Image1_Prevalence and Spectrum of Predisposition Genes With Germline Mutations Among Chinese Patients With Bowel Cancer.TIF

Background: Bowel cancer is the third-most common cancer and the second leading cause of cancer-related death worldwide. Bowel cancer has a substantial hereditary component; however, additional hereditary risk factors involved in bowel cancer pathogenesis have not been systematically defined.

Materials and Methods: A total of 573 patients with bowel cancer were enrolled in the present study, of whom 93.72% had colorectal cancer (CRC). Germline mutations were integrated with somatic mutation information via utilizing target next-generation sequencing.

Results: Pathogenic/Likely Pathogenic (P/LP) germline alterations were identified in 47 (8.2%) patients with bowel cancer and the ratio of the number of these patients with family history was significantly higher in the P/LP group than that noted in the non-pathogenic (Non-P) group. Certain rare germline alterations were noted, such as those noted in the following genes: FANCD2, CDH1, and FLCN. A total of 32 patients (68.1%) had germline alterations in the DNA-damage repair (DDR) genes and homologous recombination (HR) accounted for the highest proportion of this subgroup. By comparing 573 patients with bowel cancer with reference controls (China_MAPs database), significant associations (p < 0.01) were observed between the incidence of bowel cancer and the presence of mutations in APC, ATM, MLH1, FANCD2, MSH3, MSH6, PMS1, and RAD51D. Somatic gene differential analysis revealed a marked difference in 18 genes and a significant difference was also noted in tumor mutation burden (TMB) between germline mutation carriers and non-germline mutation subjects (p < 0.001). In addition, TMB in DDR mutation groups indicated a dramatic difference compared with the non-DDR mutation group (p < 0.01). However, no statistically significant differences in TMB were noted among detailed DDR pathways for patients with bowel cancer, irrespective of the presence of germline mutations. Moreover, a significantly higher level (p < 0.0001) of mutation count was observed in the DDR group from The Cancer Genome Atlas (TCGA) database and the DDR and non-DDR alteration groups displayed various immune profiles.

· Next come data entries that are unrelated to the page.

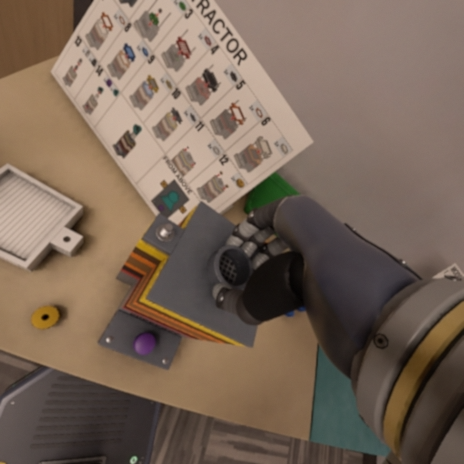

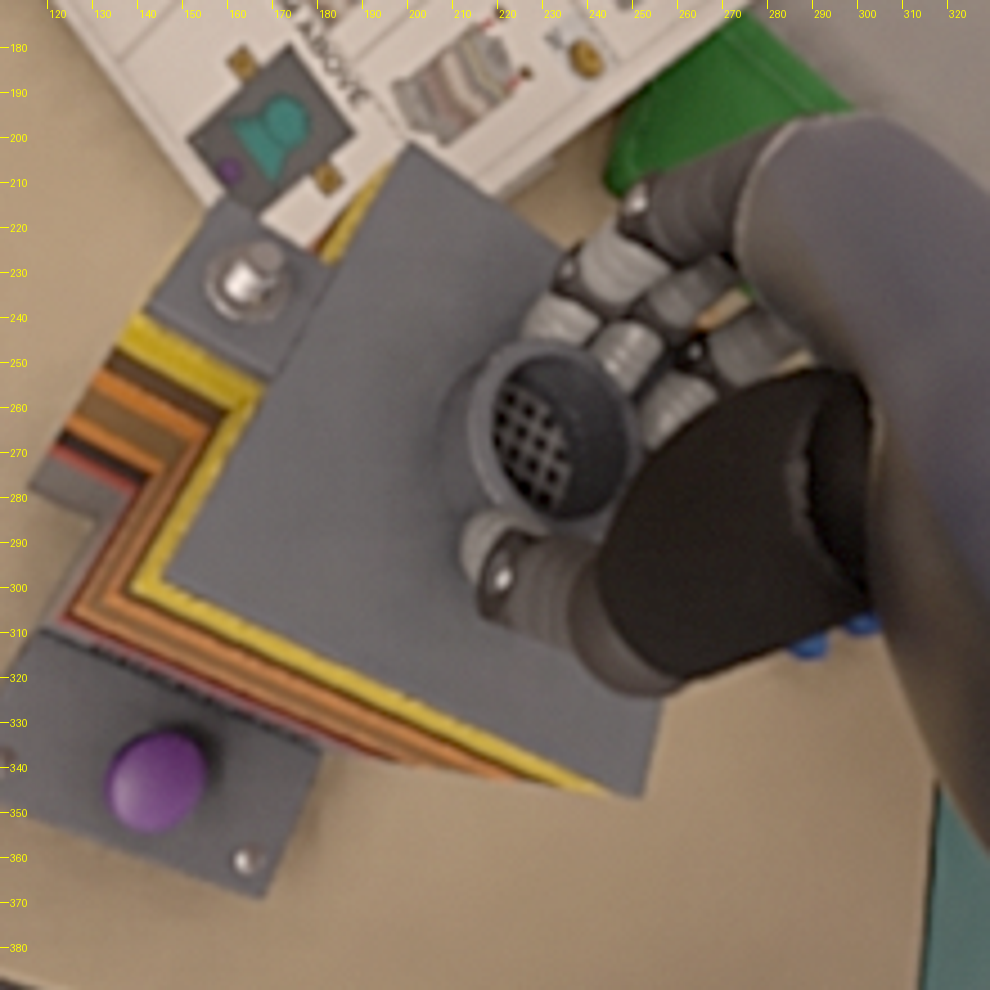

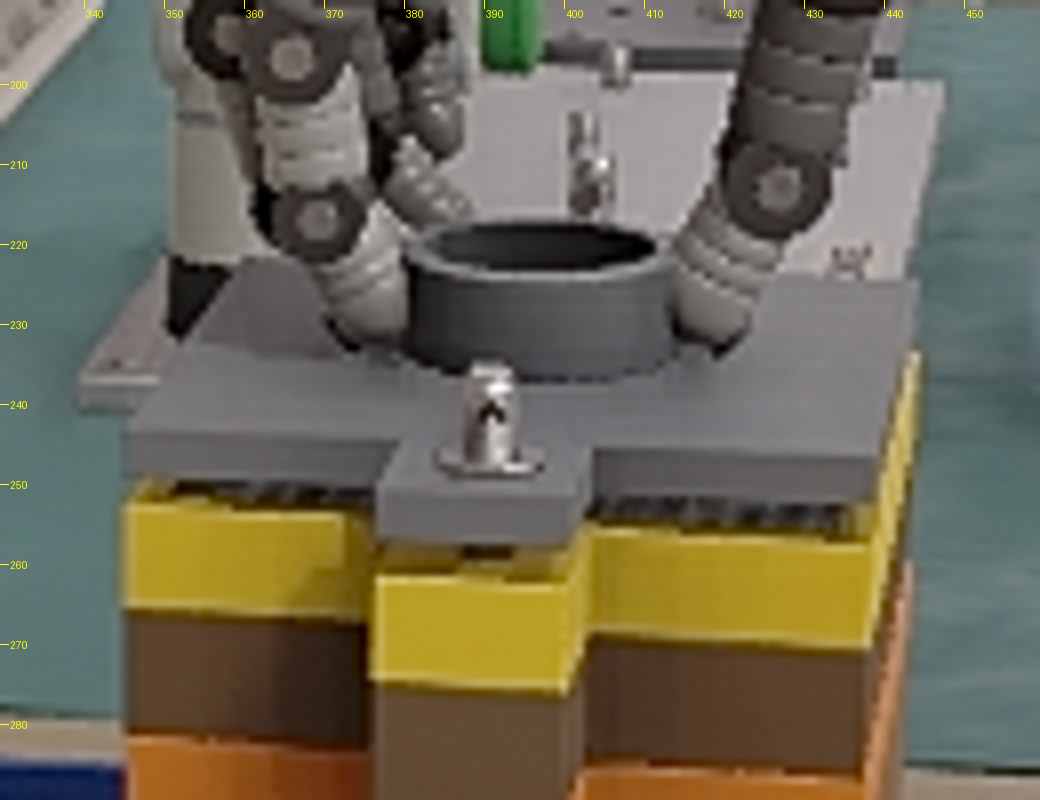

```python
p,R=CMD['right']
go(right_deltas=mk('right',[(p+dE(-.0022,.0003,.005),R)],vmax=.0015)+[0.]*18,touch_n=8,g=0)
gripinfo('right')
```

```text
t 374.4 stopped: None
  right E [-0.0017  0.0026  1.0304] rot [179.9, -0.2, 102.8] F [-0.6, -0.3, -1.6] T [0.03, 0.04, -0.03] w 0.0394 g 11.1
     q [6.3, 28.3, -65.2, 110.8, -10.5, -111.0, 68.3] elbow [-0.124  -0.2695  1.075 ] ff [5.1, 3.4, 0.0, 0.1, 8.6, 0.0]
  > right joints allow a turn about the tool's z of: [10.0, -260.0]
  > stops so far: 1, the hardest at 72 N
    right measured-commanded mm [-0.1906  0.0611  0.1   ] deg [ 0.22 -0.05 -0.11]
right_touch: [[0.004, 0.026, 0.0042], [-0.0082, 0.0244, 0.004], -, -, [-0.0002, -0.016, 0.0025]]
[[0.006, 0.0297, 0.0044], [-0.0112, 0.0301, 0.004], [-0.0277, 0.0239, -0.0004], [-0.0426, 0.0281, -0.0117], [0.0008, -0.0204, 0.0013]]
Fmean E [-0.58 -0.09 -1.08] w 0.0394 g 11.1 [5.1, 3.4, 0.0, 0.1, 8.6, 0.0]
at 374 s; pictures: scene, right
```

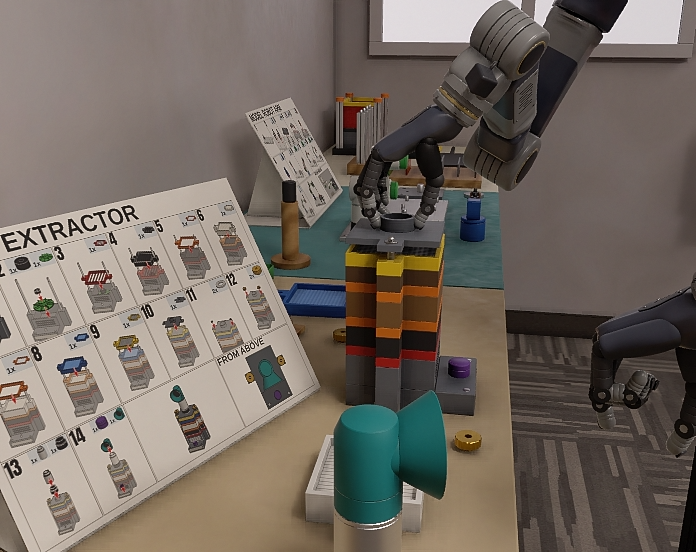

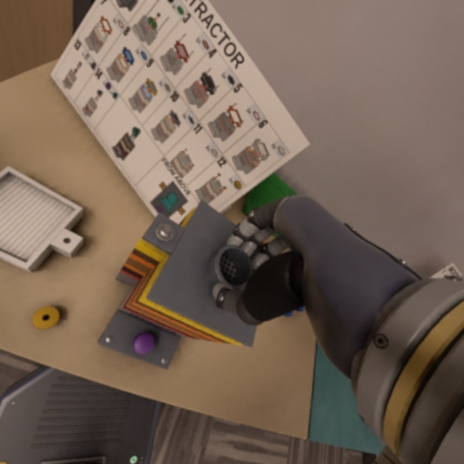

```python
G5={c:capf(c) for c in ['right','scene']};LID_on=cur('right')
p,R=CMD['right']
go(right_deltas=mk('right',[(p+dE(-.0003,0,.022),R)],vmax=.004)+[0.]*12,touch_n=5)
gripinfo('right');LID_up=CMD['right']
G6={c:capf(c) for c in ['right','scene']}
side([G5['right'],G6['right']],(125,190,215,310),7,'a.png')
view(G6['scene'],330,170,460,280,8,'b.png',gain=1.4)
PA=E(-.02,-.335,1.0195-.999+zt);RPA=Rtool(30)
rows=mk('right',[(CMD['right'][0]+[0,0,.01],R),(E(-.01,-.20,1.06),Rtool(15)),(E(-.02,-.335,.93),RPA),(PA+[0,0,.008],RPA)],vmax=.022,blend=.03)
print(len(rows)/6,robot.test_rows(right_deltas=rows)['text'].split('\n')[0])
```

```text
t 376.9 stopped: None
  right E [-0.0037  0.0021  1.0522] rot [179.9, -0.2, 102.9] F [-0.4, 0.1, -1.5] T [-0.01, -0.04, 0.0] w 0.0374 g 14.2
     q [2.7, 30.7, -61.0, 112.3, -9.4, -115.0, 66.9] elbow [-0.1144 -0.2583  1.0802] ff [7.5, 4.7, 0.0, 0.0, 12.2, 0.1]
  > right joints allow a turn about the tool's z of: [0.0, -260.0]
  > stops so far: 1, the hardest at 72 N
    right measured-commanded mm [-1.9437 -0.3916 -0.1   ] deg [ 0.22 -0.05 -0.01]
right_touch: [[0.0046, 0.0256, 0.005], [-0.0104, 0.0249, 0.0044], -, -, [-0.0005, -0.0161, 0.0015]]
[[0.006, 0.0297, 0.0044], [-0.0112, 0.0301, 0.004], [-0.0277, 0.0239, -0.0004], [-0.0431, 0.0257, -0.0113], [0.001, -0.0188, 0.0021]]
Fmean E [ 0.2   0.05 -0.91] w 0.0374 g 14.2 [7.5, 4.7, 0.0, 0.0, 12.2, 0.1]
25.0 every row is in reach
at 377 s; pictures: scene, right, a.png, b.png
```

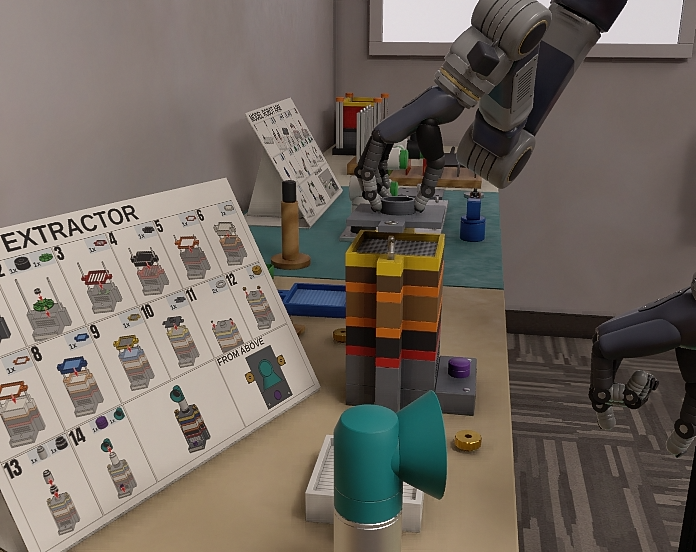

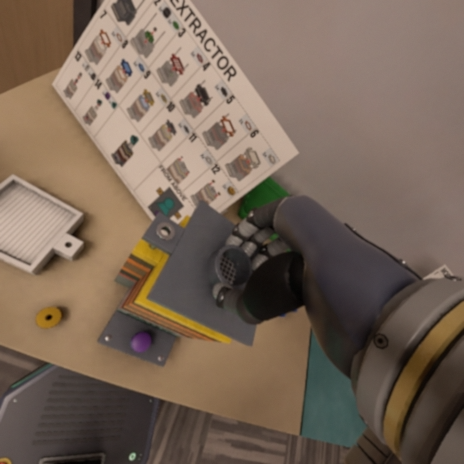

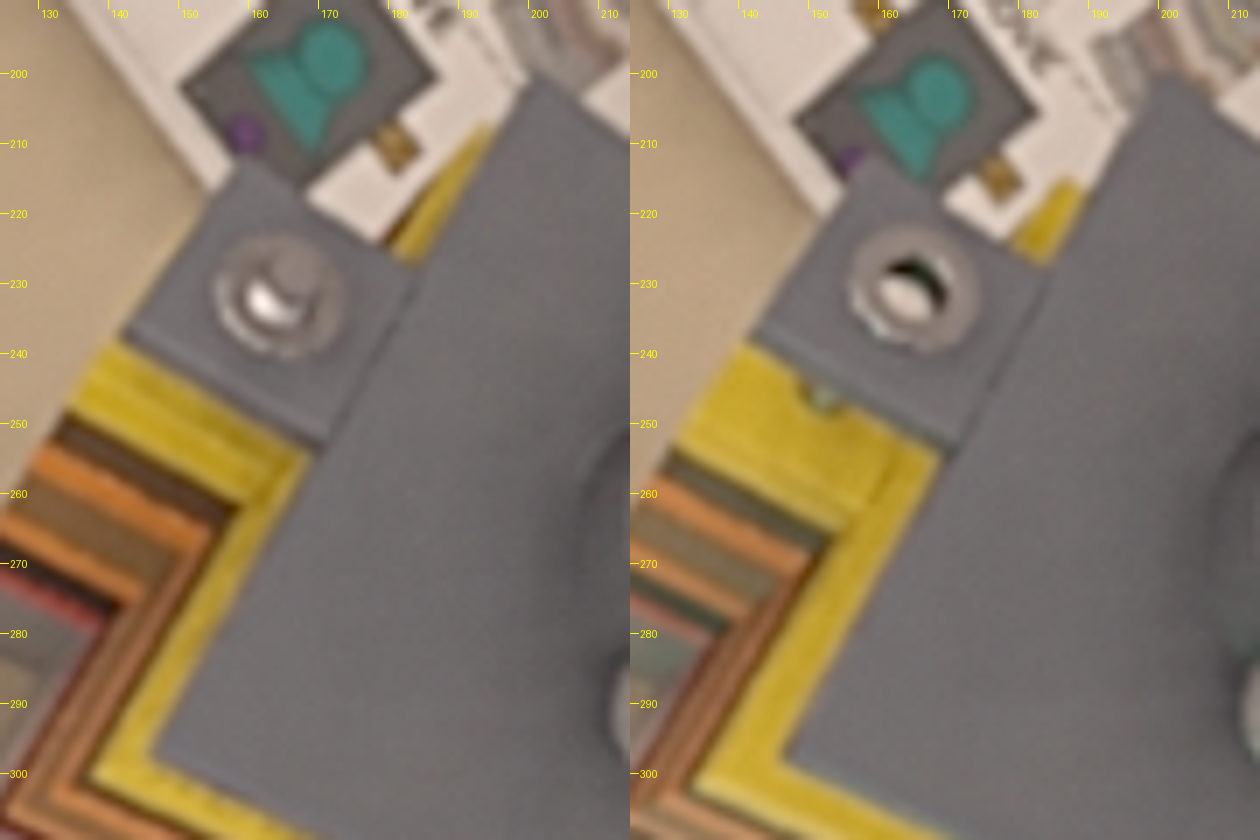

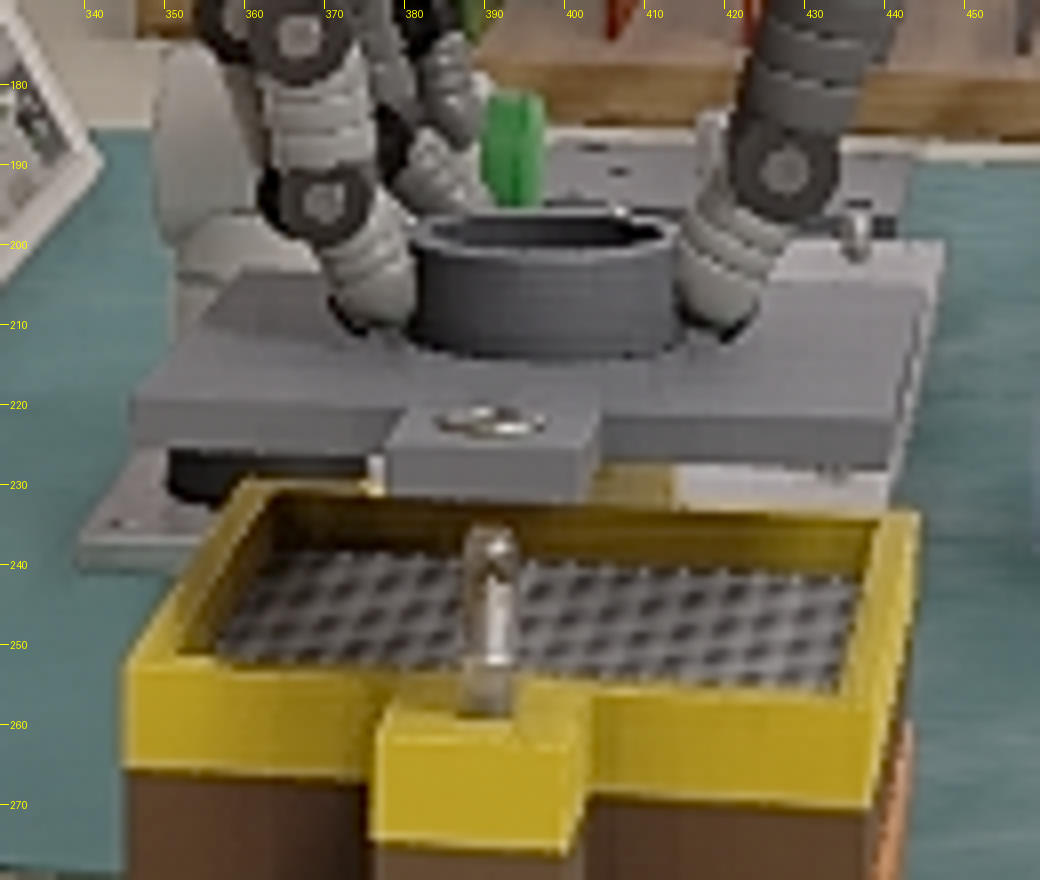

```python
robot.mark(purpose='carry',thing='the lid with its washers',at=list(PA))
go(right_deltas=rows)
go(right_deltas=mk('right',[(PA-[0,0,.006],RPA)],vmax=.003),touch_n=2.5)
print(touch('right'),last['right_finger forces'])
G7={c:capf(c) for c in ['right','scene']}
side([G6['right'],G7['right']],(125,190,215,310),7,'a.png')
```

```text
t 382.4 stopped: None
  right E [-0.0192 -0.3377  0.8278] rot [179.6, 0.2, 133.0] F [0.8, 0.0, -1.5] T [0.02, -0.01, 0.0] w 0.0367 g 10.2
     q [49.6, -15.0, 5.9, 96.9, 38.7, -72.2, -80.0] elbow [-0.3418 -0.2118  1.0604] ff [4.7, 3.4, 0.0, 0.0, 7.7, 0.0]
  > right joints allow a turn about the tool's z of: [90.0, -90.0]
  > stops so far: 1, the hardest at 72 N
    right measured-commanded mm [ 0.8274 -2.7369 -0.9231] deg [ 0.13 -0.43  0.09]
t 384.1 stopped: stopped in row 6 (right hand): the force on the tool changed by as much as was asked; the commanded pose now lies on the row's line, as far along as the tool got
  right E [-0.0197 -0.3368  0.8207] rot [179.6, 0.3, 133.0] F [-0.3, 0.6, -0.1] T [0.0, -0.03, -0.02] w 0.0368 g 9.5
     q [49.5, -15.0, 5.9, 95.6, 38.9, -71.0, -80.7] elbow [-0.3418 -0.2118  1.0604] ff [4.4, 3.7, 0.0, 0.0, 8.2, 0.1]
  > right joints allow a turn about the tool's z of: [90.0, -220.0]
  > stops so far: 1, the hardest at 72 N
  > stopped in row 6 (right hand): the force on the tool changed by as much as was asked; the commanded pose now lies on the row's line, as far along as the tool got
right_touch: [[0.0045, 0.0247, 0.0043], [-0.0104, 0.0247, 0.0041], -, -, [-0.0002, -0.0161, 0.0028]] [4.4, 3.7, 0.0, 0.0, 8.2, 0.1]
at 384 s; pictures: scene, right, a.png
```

Conclusion: Chinese patients with bowel cancer exhibited a distinct spectrum of germline variants, with distinct molecular characteristics such as TMB and DDR. Furthermore, the information on somatic mutations obtained from TCGA database indicated that a deeper understanding of the interactions among DDR and immune cells would be useful to further investigate the role of DDR in bowel cancer.